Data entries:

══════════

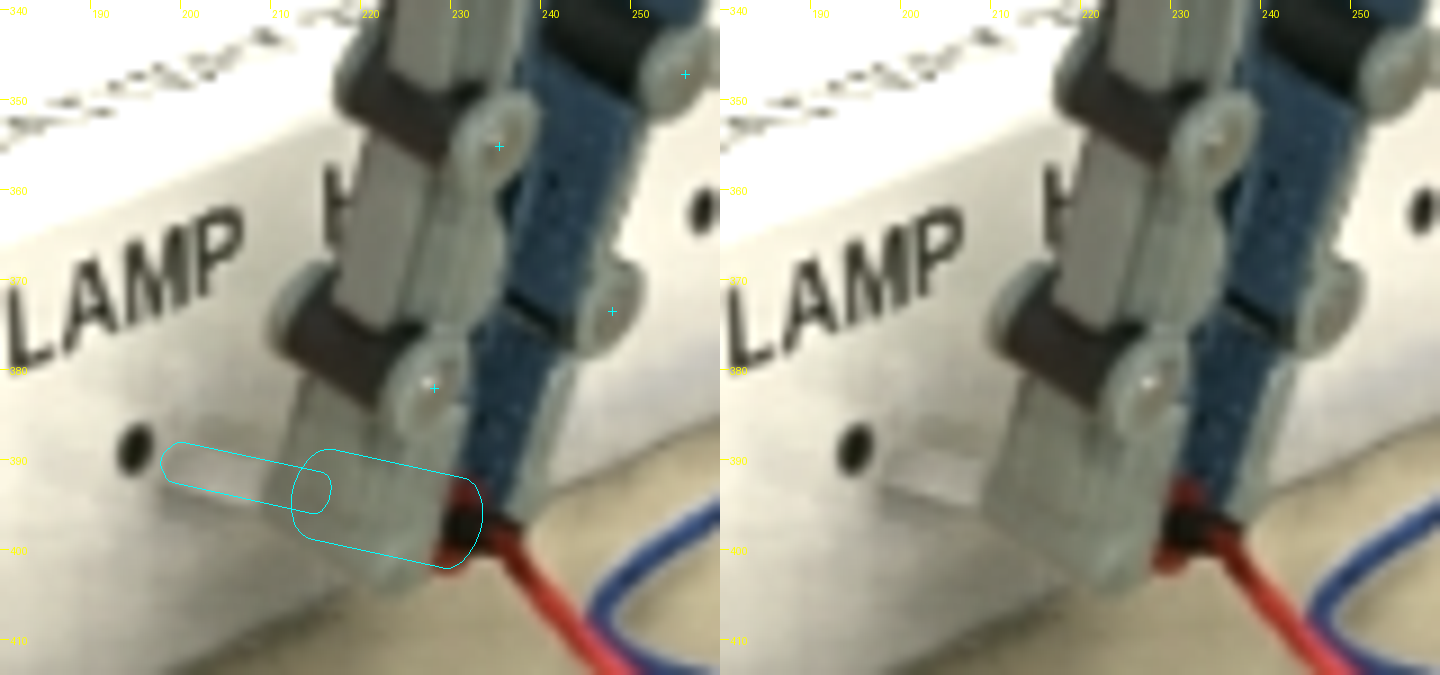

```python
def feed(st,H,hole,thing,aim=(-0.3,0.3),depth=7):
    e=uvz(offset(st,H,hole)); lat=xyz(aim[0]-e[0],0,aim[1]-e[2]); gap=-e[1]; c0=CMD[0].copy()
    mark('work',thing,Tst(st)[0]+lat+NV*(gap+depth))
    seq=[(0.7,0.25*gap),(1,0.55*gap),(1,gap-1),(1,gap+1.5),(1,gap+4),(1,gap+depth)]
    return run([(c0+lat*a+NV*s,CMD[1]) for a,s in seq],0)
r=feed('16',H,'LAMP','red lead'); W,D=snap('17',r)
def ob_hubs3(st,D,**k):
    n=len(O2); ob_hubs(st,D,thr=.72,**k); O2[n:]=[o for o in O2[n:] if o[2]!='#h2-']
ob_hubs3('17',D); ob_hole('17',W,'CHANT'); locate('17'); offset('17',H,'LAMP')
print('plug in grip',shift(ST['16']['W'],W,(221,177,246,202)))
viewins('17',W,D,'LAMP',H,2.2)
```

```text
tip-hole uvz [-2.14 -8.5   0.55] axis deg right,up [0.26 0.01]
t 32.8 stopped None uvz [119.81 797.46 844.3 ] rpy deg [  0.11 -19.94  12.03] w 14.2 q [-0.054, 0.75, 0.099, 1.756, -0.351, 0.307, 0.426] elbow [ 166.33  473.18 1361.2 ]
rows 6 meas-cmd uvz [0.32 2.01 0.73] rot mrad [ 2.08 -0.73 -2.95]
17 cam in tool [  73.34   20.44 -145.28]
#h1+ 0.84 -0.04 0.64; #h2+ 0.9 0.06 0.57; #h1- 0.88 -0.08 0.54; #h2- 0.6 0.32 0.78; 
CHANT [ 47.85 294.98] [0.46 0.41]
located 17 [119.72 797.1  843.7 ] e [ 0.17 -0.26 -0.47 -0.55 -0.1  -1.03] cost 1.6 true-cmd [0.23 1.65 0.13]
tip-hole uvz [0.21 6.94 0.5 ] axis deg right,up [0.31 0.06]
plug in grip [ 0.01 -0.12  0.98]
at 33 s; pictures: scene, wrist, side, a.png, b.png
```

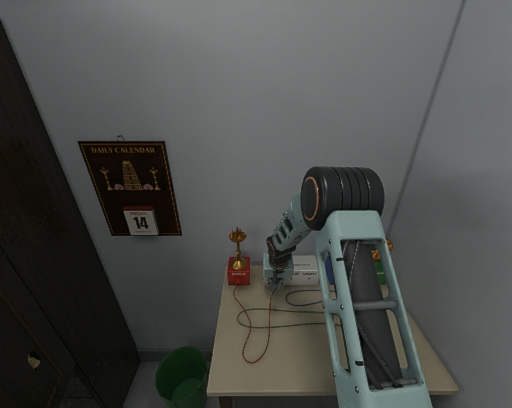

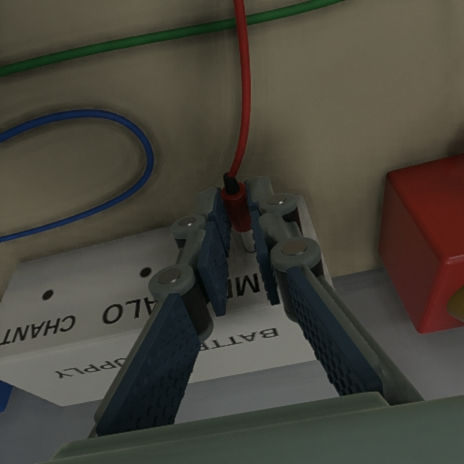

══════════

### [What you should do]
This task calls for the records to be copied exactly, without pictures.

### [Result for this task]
```python
def feed(st,H,hole,thing,aim=(-0.3,0.3),depth=7):
    e=uvz(offset(st,H,hole)); lat=xyz(aim[0]-e[0],0,aim[1]-e[2]); gap=-e[1]; c0=CMD[0].copy()
    mark('work',thing,Tst(st)[0]+lat+NV*(gap+depth))
    seq=[(0.7,0.25*gap),(1,0.55*gap),(1,gap-1),(1,gap+1.5),(1,gap+4),(1,gap+depth)]
    return run([(c0+lat*a+NV*s,CMD[1]) for a,s in seq],0)
r=feed('16',H,'LAMP','red lead'); W,D=snap('17',r)
def ob_hubs3(st,D,**k):
    n=len(O2); ob_hubs(st,D,thr=.72,**k); O2[n:]=[o for o in O2[n:] if o[2]!='#h2-']
ob_hubs3('17',D); ob_hole('17',W,'CHANT'); locate('17'); offset('17',H,'LAMP')
print('plug in grip',shift(ST['16']['W'],W,(221,177,246,202)))
viewins('17',W,D,'LAMP',H,2.2)
```

```text
tip-hole uvz [-2.14 -8.5   0.55] axis deg right,up [0.26 0.01]
t 32.8 stopped None uvz [119.81 797.46 844.3 ] rpy deg [  0.11 -19.94  12.03] w 14.2 q [-0.054, 0.75, 0.099, 1.756, -0.351, 0.307, 0.426] elbow [ 166.33  473.18 1361.2 ]
rows 6 meas-cmd uvz [0.32 2.01 0.73] rot mrad [ 2.08 -0.73 -2.95]
17 cam in tool [  73.34   20.44 -145.28]
#h1+ 0.84 -0.04 0.64; #h2+ 0.9 0.06 0.57; #h1- 0.88 -0.08 0.54; #h2- 0.6 0.32 0.78; 
CHANT [ 47.85 294.98] [0.46 0.41]
located 17 [119.72 797.1  843.7 ] e [ 0.17 -0.26 -0.47 -0.55 -0.1  -1.03] cost 1.6 true-cmd [0.23 1.65 0.13]
tip-hole uvz [0.21 6.94 0.5 ] axis deg right,up [0.31 0.06]
plug in grip [ 0.01 -0.12  0.98]
at 33 s; pictures: scene, wrist, side, a.png, b.png
```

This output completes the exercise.